Question

Which of the following complexes containing the oxalate ion is (are) chiral? (a) \(\left[\mathrm{Fe}\left(\mathrm{C}_{2} \mathrm{O}_{4}\right) \mathrm{C}_{4}\right]^{2-}\) (b) \(\operatorname{cis}-\left[\mathrm{Fe}\left(\mathrm{C}_{2} \mathrm{O}_{4}\right)_{2} \mathrm{Cl}_{2}\right]^{2-}\) (c) \(\operatorname{trans}-\left[\mathrm{Fe}\left(\mathrm{C}_{2} \mathrm{O}_{4}\right)_{2} \mathrm{Cl}_{2}\right]^{2-}\)

Short answer

Only complex (b) is chiral.

Step-by-step solution

Understand Chiral Compounds

A chiral compound is one that cannot be superimposed on its mirror image. In coordination complexes, chirality can often be determined by looking for a lack of symmetry. Specifically, geometric isomers of complexes can exhibit chirality, often in the case of cis and trans configurations.

Analyze Complex (a)

The complex (a) \( \left[\mathrm{Fe}\left(\mathrm{C}_{2} \mathrm{O}_{4}\right) \mathrm{Cl}_{4}\right]^{2-} \) contains one oxalate (\( \mathrm{C}_2 \mathrm{O}_4^{2-} \)) ligand and four chloride ions (\( \mathrm{Cl}^- \)). This complex typically forms in an octahedral geometry. Since the chlorides are all the same ligands, this complex is symmetrical and does not exhibit chirality.

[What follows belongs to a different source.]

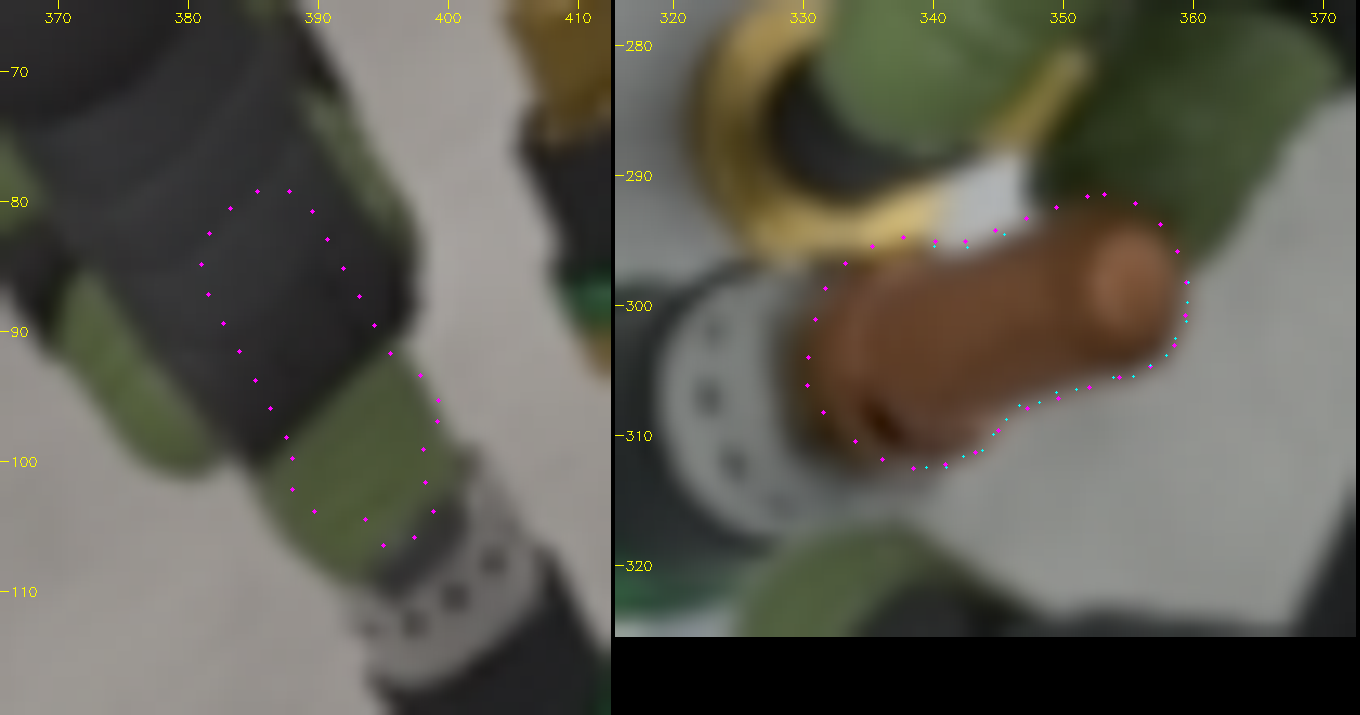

Analyze Complex (b) - cis configuration

The complex (b) \( \operatorname{cis}-\left[\mathrm{Fe}\left(\mathrm{C}_{2} \mathrm{O}_{4}\right)_{2} \mathrm{Cl}_{2}\right]^{2-} \) has a cis configuration. The two oxalate ligands and two chloride ions are arranged such that they are next to each other. In this arrangement, the complex lacks a plane of symmetry and is chiral. There are no internal planes that can divide and mirror the entire complex in half, so it is non-superimposable on its mirror image.

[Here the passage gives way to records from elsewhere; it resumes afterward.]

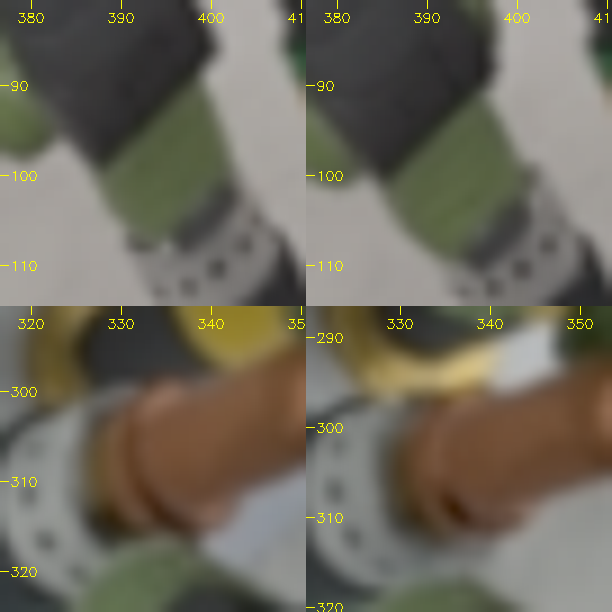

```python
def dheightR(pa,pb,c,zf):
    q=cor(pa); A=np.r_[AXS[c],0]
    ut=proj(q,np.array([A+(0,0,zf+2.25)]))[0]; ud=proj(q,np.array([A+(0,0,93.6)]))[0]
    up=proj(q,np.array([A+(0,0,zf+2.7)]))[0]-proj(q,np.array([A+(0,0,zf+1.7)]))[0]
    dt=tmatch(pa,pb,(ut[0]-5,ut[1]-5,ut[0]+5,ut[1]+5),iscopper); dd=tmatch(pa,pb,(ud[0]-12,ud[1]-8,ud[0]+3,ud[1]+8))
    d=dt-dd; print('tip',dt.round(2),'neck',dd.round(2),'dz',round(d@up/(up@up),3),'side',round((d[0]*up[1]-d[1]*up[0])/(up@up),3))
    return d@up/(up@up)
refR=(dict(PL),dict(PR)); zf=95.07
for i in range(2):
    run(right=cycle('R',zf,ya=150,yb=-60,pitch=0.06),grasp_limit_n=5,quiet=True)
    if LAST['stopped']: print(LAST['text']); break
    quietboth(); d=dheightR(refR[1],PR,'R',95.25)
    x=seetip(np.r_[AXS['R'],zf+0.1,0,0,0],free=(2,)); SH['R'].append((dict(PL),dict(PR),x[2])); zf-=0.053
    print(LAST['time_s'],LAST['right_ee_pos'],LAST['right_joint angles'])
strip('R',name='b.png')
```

Analyze Complex (c) - trans configuration

The complex (c) \( \operatorname{trans}-\left[\mathrm{Fe}\left(\mathrm{C}_{2} \mathrm{O}_{4}\right)_{2} \mathrm{Cl}_{2}\right]^{2-} \) involves trans configuration. Here, the two oxalate ligands and two chloride ions are directly opposite each other. The geometry forms a plane of symmetry that makes the complex superimposable with its mirror image, hence it is achiral.

Key concepts

Chirality

Chirality is a concept often encountered in chemistry, describing a molecule that cannot be superimposed on its mirror image. Think of it like your hands: the left hand is a mirror image of the right, but they cannot be perfectly aligned in the same space. In coordination chemistry, chiral complexes lack symmetry, meaning there are no planes or points within the complex that can divide the structure into two identical halves. Non-superimposable mirror images are called enantiomers.

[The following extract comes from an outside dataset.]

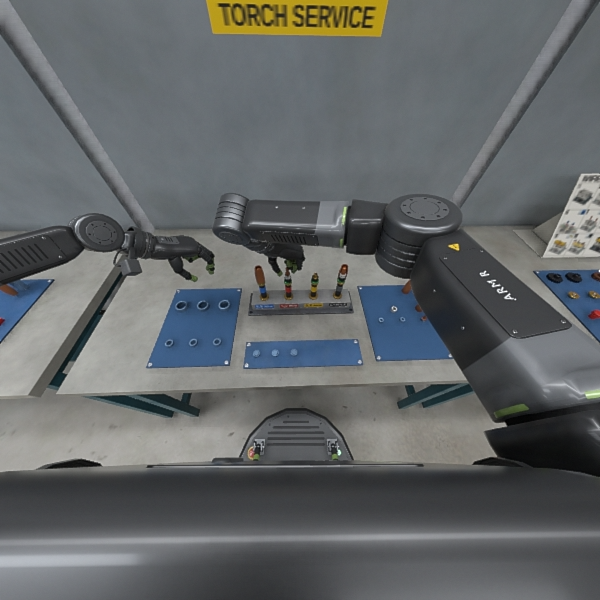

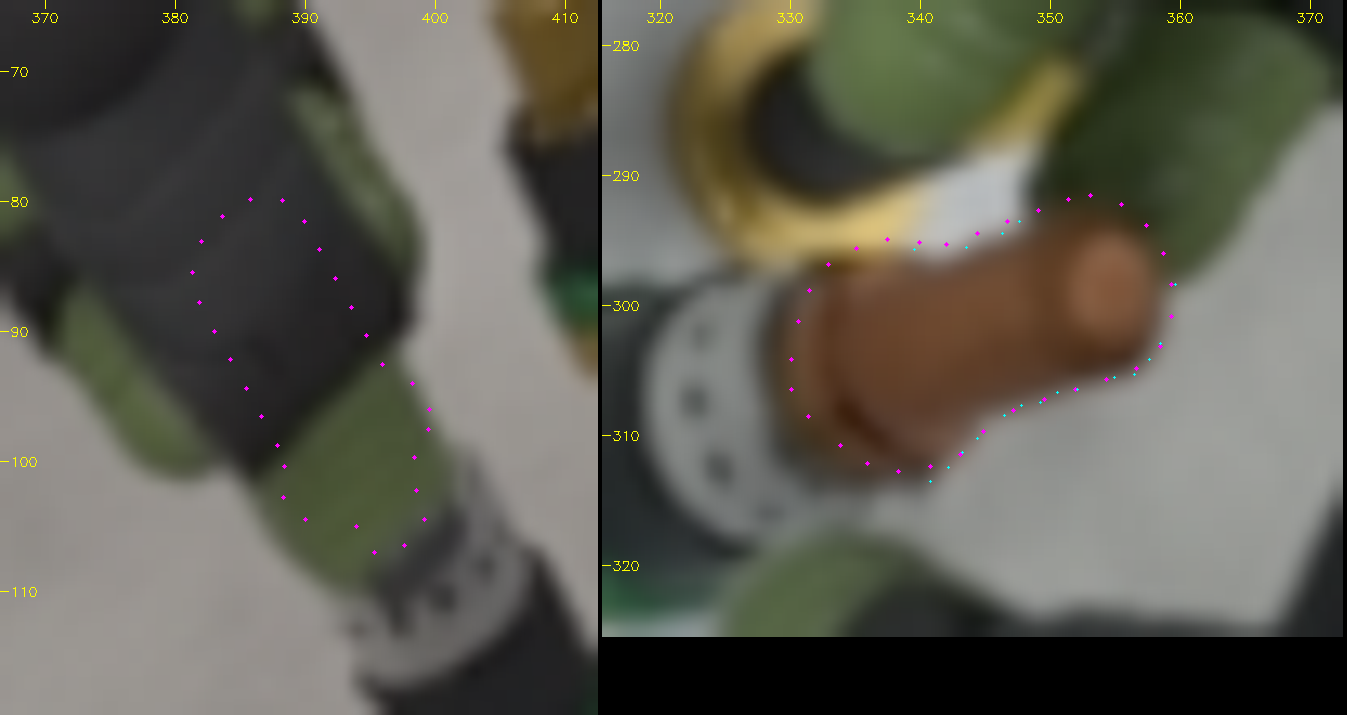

In coordination compounds, chirality is also influenced by the arrangement of ligands around a central metal atom. Geometric isomerism, such as in cis and trans forms, can impact chirality. For example, certain configurations might lead to non-superimposable mirror images, making them chiral, while other configurations may create symmetrical structures that are achiral.

Geometric Isomerism

Geometric isomerism refers to the different spatial arrangements of ligands around a central metal atom in a coordination complex. It is based on the spatial arrangement rather than the actual connectivity of the atoms. The most common forms in coordination chemistry are **cis** and **trans** isomers:

• **Cis Isomers**: Ligands are next to each other. This arrangement often leads to less symmetric structures and can make the complex chiral if there is no internal plane splitting the complex into identical halves.
• **Trans Isomers**: Ligands are opposite each other. This usually results in symmetric structures that have a plane of symmetry, often rendering the complex achiral.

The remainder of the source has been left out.